La muerte

La muerte llega y se va. La muerte llama o tal vez no lo hace y solo se lleva, sin negociación, sin destino conocido y parte sin mirar atrás. La muerte sorprende al llevarse al menos esperado y hace que la reconozcas lentamente cuando habita un cuerpo anciano. La muerte es un misterio resuelto. La muerte acaba por ser parte de nuestro cuerpo.
 
¿Qué se sentirá la muerte? ¿se sentirá algo igual al abandono o solo será como un sueño profundo que se disfruta al ir cayendo?

He tenido cercanía con la muerte ya. Recuerdo alguna vez que entre los 10 y 13 años tuvimos un pequeño encuentro cuando por poco me atropellan y quedé sosteniendo con mis dos manos el cofre del carro que venía directo hacia mi. Pero ahí la muerte no me era ni siquiera cercana. Después en otra ocasión recuerdo haber caído por unas escaleras en el edificio donde vivían mis abuelos y al caer, se fue el aire y mi desesperación fue absoluta.
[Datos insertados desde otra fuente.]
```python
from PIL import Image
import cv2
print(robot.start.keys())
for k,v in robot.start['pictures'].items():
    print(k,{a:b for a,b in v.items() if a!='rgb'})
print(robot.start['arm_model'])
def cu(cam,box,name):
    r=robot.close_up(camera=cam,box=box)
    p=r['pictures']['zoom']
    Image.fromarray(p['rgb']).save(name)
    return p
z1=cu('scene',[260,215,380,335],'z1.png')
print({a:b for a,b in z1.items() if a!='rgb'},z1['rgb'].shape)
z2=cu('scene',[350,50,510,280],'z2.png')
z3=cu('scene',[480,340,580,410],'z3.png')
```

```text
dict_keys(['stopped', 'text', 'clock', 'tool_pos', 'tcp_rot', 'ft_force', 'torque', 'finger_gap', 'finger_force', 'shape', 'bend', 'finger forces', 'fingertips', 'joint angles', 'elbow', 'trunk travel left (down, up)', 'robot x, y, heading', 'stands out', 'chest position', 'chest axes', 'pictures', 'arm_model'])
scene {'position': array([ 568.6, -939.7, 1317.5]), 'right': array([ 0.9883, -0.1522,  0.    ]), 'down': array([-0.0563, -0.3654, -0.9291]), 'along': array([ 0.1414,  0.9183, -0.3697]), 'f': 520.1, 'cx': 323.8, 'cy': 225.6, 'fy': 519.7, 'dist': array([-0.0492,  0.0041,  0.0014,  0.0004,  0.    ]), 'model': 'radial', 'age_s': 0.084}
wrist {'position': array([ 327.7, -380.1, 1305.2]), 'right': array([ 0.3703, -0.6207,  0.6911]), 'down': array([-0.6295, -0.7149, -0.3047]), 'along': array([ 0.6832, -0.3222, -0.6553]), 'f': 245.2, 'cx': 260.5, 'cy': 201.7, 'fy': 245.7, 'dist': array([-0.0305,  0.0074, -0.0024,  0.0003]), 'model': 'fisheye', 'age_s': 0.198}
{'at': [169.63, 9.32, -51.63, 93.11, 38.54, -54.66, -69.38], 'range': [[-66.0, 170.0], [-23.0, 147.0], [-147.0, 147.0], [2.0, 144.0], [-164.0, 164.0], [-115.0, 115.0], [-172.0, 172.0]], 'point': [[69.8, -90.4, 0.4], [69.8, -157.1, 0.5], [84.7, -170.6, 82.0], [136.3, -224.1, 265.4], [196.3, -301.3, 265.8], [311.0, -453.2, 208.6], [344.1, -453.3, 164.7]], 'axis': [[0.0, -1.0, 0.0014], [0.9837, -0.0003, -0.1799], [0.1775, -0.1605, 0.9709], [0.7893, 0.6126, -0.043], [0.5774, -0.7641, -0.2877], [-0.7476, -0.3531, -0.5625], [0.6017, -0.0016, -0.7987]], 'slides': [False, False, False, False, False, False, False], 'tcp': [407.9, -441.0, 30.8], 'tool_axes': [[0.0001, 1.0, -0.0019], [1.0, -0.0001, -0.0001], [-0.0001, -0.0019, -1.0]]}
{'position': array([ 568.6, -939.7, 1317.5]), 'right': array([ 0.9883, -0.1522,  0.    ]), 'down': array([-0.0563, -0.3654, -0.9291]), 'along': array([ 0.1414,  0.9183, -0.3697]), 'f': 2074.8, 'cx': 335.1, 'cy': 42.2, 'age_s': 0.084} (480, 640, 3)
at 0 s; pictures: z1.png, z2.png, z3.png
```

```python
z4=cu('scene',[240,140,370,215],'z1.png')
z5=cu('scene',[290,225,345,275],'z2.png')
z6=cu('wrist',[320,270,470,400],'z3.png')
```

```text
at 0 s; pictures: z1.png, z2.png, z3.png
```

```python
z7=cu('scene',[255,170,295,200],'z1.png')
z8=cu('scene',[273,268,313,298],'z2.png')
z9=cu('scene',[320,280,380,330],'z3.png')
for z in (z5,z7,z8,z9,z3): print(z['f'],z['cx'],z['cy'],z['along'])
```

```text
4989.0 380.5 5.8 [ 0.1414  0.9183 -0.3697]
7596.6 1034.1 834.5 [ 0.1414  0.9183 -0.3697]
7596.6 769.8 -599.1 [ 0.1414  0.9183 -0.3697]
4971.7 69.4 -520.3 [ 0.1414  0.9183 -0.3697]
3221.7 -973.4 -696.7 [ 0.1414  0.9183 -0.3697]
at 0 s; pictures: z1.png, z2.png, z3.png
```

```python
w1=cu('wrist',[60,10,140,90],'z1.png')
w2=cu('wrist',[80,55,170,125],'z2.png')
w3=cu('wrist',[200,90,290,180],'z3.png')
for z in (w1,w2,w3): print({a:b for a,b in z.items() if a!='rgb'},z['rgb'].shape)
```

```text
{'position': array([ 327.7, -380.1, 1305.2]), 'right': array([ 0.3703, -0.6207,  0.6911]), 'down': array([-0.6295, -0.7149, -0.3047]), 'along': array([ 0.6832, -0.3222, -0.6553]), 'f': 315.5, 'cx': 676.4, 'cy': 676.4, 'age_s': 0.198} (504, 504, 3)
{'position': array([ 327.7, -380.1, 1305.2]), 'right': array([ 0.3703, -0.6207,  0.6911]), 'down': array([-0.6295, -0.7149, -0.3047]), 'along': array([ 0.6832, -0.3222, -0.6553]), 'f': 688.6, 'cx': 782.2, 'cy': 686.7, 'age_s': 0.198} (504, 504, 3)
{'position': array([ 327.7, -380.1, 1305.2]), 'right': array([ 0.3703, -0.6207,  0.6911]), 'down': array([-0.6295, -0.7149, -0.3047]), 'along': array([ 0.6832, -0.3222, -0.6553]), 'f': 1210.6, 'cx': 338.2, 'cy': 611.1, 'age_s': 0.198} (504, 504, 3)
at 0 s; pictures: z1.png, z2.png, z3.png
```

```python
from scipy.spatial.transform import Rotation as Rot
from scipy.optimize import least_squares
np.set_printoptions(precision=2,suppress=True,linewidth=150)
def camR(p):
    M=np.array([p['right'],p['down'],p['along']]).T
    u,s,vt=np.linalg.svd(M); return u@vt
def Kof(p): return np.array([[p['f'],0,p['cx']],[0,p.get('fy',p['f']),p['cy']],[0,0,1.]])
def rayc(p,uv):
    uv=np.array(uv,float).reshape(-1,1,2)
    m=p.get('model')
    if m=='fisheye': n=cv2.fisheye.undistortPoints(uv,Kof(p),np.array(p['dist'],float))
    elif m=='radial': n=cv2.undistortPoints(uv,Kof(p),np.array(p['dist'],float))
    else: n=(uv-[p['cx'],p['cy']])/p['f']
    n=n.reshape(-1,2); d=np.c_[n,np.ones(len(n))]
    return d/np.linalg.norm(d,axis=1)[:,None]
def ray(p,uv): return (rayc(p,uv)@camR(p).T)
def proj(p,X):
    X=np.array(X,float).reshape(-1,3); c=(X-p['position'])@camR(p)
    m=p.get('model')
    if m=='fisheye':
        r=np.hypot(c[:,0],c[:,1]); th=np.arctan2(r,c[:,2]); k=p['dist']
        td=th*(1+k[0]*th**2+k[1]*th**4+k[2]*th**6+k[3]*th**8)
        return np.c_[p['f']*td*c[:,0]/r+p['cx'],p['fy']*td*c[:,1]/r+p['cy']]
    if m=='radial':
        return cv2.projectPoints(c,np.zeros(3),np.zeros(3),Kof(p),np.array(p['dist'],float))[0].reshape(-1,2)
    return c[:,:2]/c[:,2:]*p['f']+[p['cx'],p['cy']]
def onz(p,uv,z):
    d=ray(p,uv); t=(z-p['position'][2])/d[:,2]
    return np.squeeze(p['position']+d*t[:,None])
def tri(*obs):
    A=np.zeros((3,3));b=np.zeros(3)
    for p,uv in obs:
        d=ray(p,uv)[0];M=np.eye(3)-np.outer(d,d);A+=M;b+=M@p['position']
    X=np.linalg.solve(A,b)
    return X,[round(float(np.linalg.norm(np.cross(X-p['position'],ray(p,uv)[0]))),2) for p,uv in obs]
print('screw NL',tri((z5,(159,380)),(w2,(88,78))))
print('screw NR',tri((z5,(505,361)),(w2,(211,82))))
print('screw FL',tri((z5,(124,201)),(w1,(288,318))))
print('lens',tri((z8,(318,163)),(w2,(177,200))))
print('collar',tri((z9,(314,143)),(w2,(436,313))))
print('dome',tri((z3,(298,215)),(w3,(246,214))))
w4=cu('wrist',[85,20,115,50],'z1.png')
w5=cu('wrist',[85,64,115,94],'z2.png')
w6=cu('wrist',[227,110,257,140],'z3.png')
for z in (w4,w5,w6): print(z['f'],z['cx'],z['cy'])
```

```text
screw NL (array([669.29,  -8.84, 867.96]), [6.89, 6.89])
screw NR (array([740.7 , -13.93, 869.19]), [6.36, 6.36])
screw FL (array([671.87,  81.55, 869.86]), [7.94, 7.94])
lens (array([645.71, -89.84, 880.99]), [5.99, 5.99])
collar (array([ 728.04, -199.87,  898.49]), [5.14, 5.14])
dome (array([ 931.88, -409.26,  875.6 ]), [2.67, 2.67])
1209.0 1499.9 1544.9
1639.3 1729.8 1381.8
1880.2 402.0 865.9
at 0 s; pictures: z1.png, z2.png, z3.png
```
Aun ahí la muerte me era ajena.

Después las noches pasaron y con cada una de ellas los días iban terminando con menos cercanos. Se fueron los tíos viejos y lejanos (lo más obvio), se fueron los amigos enfermos (las reacciones sin sentido) y aquellos otros que vivían cerca de casa. Nadie cercano aún. Recuerdo que al morir alguno de los antes mencionados, la muerte seguía siendo algo extraño para mi. No había motivos para llorar o sentirse realmente involucrados, solo era la sorpresa de aquel alguien había partido y dejaríamos de verlo. Cuando murió el señor Hugo, vecino de casa, una parte de mi se alegró de que ya no habría más gritos desde la banqueta y hacia donde se le diera la gana.
 
Pero luego la muerte decidió acercarse y llevarse con ella a personas con quienes convivía o había tratado asuntos gratos. Se fue la mamá de Fabiola, mi amiga de la prepa y recuerdo que fue una de las primeras muertes que lloré con mucho dolor. Se fue Arturo, novio de una prima, y por como se dieron las cosas el dolor fue distinto, había impotencia e incomprensión por todo lo ocurrido. Y así la muerte se fue acercando más allá de las ofrendas de noviembre. Cuando muere mi abuelo Rafael, no me es significativo y eso pese a enterarnos de que había terminado en una fosa común en algún panteón de la ciudad de México. A él lo conocí mejor ya muerto, que vivo, pues solo una vez recuerdo haber estado junto a él.

Un 17 de abril la muerte habitó el cuerpo de mi abuela Ignacia, el primer cuerpo muerto que veía y tocaba, que me dolía y me hacía pensar demasiadas cosas que en su momento se convirtieron en poemas oscuros. Más tarde moría mi amigo Ezra, quien me había regalado abrazos y amor justo dos meses antes en una celebración de cumpleaños, en la que decidió aparecer de sorpresa. Luego un 29 de noviembre la muerte decidió que mi abuela Celia tenía que dejar de recibirnos en su casa por las tardes y en lo personal, terminaron los besos y los abrazos sabor abuela. Su muerte me dolió más, pero creo que se debe a que justo meses antes, mi vida había cambiado y la misma muerte me había besado una vez más, con tal ternura que seducido acepte la etiqueta de caducidad. Después la muerte decidió que era momento de una nueva tregua y dio pasos para atrás para vernos desde sana distancia continuar con los desajustes que ella misma había creado.


La muerte es entonces un pretexto de ofrendas, de llanto solitario, de recuerdo vivo (curioso ¿no?), de fantasmas que nos siguen y miran sin descanso, de sueños de una muerte tranquila y sin dolor, por que en verdad ahí radica el miedo, en morir adolorido, en pleno quejido o en completa soledad. Pero la muerte es parte de nosotros a diario como en el momento que caemos en sueño profundo y dejamos de ser y el mundo gira. Hay que aprender, que ella será eterna y la vida solo por un rato, así que ¿qué esperas para vivir?